Vodka blamed for high number of early deaths in Russia
25 per cent of Russian men die before they are 55, study reports
The image of the vodka-swilling, chapka-clad Russian is a long-held stereotype. But there is a more serious side to the caricature.
The nation's much-loved tipple is a major cause of early death in Russia and has a direct impact on mortality rates in men, new research shows.
The study, published in medical journal The Lancet, says 25 per cent of Russian men die before they are 55 and that most of these deaths are attributable to alcohol consumption. This figure compares to 7 per cent in the UK and less than 1 per cent in the United States.
Over the past 30 years, there has been a positive correlation between the easier availability of vodka and premature death statistics, say scientists.
The study shows that Russian men who drink three or more bottles of vodka a week are 35 per cent more likely to go to an early grave than those who consume less than one.
"Russian death rates have fluctuated wildly over the past 30 years as alcohol restrictions and social stability varied under Presidents Gorbachev, Yeltsin and Putin, and the main thing driving these wild fluctuations in death was vodka," said study co-author Professor Sir Richard Peto, from Oxford University.
"This has been shown in retrospective studies, and now we've confirmed it in a big, reliable prospective study."
Researchers from the Russian Cancer Centre in Moscow, Oxford University in the UK and the World Health Organization International Agency for Research on Cancer, in France, tracked about 151,000 adult men in the Russian cities of Barnaul, Byisk and Tomsk from 1999 to 2010.
They interviewed them about their drinking habits and, when 8,000 of these men later died, followed up to monitor their causes of death.
Over the past 30 years, there has been a positive correlation between the easier availability of vodka and premature death statistics in Russia, say scientists (image: Rex Features) Excess deaths among heavy drinkers were linked to alcohol poisoning, accidents, violence, suicide, and specific diseases such as throat and liver cancer, tuberculosis, pneumonia and pancreatitis.
Co-author Dr Paul Brennan, from the World Health Organisation International Agency for Research on Cancer in Lyon, France, said: "Because some who said they were light drinkers later became heavy drinkers, and vice versa, the differences in mortality that we observed must substantially under-estimate the real hazards of persistent heavy drinking."
Commenting on the research in The Lancet, Canadian expert Dr Jurgen Rehm, from the Centre for Addiction and Mental Health in Toronto, said binge-drinking was a major cause of the alcohol-related deaths.
"It is the combination of high overall volume with the specific pattern of episodic binges that is necessary to explain the high level and fluctuating trends of total and alcohol-attributed mortality in Russia," he said.

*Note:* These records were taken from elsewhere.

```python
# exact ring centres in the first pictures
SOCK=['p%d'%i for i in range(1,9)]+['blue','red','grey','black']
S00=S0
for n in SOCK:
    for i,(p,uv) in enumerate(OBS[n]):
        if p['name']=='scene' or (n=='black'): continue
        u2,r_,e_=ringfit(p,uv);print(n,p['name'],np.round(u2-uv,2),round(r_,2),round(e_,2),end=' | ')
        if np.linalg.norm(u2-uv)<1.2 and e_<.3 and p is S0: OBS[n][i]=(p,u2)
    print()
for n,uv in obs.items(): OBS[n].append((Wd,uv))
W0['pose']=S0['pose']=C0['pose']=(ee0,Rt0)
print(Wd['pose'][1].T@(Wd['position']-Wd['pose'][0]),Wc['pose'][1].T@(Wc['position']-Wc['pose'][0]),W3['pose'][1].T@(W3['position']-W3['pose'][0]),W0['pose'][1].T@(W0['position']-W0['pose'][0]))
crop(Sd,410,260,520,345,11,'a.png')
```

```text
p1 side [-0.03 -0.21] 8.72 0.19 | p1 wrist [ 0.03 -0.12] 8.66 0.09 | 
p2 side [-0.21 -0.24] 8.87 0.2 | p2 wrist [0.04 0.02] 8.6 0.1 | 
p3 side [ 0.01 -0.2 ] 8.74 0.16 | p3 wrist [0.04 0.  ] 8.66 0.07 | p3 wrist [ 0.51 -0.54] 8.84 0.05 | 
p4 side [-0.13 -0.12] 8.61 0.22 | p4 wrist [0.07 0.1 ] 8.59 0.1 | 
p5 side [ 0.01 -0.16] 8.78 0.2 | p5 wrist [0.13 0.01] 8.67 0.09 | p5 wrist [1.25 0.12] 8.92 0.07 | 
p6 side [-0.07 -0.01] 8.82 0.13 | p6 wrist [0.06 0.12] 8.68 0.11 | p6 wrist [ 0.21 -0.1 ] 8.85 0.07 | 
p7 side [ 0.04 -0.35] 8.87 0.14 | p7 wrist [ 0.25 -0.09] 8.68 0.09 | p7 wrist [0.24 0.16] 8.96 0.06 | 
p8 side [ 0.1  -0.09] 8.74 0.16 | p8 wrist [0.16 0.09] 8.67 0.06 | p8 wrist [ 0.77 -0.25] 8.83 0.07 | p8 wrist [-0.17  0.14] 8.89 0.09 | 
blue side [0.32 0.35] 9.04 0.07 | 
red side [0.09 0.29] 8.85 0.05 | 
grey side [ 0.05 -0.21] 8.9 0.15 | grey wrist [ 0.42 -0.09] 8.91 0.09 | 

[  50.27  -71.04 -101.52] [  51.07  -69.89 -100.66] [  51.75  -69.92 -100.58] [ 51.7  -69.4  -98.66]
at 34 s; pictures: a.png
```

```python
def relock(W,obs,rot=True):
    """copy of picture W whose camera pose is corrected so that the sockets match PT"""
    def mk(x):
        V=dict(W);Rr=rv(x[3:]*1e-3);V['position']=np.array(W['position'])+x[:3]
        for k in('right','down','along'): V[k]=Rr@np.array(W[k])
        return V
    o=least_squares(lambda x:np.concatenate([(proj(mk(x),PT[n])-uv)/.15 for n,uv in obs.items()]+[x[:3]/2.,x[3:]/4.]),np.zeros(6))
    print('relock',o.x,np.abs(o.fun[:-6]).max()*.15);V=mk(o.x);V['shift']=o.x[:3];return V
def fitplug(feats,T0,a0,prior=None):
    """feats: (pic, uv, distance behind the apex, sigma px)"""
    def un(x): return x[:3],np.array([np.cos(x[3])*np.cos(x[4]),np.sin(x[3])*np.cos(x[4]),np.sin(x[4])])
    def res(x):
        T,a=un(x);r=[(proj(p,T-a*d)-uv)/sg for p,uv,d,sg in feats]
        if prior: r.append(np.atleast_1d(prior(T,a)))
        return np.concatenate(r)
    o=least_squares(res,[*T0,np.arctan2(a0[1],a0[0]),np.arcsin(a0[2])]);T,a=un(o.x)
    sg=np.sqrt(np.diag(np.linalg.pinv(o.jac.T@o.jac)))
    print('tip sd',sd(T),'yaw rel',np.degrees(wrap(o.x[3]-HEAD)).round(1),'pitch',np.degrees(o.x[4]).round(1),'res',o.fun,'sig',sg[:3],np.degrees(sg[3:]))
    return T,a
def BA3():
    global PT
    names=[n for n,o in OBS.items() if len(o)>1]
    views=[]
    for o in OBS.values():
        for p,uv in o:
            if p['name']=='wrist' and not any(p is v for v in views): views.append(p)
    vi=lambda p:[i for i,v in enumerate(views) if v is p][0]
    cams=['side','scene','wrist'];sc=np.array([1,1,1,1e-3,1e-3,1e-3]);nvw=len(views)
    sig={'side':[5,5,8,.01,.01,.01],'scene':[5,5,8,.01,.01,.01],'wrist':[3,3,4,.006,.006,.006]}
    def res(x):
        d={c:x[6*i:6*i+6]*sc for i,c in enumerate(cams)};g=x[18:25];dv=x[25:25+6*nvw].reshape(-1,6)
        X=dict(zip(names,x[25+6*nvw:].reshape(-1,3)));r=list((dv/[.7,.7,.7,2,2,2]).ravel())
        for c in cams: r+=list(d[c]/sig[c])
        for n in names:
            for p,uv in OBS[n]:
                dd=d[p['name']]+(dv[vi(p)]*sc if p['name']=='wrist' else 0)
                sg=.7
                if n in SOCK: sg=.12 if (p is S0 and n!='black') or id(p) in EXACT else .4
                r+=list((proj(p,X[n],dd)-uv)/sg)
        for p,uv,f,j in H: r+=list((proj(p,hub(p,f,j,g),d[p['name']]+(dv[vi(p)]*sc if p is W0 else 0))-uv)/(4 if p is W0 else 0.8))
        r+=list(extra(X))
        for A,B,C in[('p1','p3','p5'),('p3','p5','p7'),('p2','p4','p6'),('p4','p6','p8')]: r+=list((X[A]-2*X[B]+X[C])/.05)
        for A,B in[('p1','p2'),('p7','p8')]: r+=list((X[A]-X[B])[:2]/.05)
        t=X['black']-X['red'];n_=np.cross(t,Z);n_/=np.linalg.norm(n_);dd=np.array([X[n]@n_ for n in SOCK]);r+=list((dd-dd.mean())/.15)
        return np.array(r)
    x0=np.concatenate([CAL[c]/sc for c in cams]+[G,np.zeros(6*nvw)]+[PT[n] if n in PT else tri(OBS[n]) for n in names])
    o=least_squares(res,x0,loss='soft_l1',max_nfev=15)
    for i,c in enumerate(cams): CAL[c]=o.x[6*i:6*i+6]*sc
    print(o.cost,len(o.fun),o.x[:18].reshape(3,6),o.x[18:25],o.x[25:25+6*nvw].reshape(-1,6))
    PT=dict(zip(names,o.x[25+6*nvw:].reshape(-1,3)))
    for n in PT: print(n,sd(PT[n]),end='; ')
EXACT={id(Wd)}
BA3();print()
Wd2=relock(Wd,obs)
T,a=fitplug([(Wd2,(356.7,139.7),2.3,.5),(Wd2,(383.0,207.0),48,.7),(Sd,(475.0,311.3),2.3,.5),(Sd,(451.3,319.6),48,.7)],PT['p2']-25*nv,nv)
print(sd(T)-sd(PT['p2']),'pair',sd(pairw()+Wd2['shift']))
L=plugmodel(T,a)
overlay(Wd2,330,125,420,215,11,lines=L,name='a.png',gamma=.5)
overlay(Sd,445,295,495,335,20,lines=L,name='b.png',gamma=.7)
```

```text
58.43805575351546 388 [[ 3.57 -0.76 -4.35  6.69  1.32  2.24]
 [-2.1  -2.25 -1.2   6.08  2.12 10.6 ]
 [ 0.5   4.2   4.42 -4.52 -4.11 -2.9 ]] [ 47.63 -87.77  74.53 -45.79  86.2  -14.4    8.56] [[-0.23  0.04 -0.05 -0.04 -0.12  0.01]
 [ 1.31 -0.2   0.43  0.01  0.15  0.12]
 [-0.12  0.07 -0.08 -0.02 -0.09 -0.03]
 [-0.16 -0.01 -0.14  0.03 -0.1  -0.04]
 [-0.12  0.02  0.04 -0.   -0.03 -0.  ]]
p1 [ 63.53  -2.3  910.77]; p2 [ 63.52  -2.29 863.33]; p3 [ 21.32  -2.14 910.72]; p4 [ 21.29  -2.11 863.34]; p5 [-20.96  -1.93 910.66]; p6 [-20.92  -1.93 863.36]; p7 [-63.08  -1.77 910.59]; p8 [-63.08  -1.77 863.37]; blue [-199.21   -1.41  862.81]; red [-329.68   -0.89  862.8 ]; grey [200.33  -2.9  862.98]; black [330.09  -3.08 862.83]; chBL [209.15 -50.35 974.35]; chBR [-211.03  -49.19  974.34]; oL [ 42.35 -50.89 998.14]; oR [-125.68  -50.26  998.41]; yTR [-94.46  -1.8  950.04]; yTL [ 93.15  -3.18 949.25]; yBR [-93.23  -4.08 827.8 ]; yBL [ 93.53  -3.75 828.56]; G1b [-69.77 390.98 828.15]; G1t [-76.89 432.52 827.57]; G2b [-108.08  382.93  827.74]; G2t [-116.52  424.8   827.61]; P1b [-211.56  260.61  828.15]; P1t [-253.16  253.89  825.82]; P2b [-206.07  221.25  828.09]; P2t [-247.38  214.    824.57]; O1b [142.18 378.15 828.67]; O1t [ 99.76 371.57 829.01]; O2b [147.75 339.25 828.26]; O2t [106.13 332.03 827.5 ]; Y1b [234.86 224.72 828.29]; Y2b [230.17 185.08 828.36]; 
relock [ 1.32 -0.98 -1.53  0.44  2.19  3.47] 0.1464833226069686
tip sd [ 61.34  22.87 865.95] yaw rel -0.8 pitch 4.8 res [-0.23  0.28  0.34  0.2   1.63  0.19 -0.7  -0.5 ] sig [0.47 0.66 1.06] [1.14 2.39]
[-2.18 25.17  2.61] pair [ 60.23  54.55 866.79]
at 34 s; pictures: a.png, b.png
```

Christopher Allen, senior cardiac nurse at the British Heart Foundation, said: "This study graphically highlights the toll that heavy drinking has wreaked on communities in Russia. With the Winter Olympics fast approaching, it's a timely reminder of what we already know about drinking too much alcohol - it not only raises your risk of heart and circulatory disease, but also your risk of liver disease and some cancers."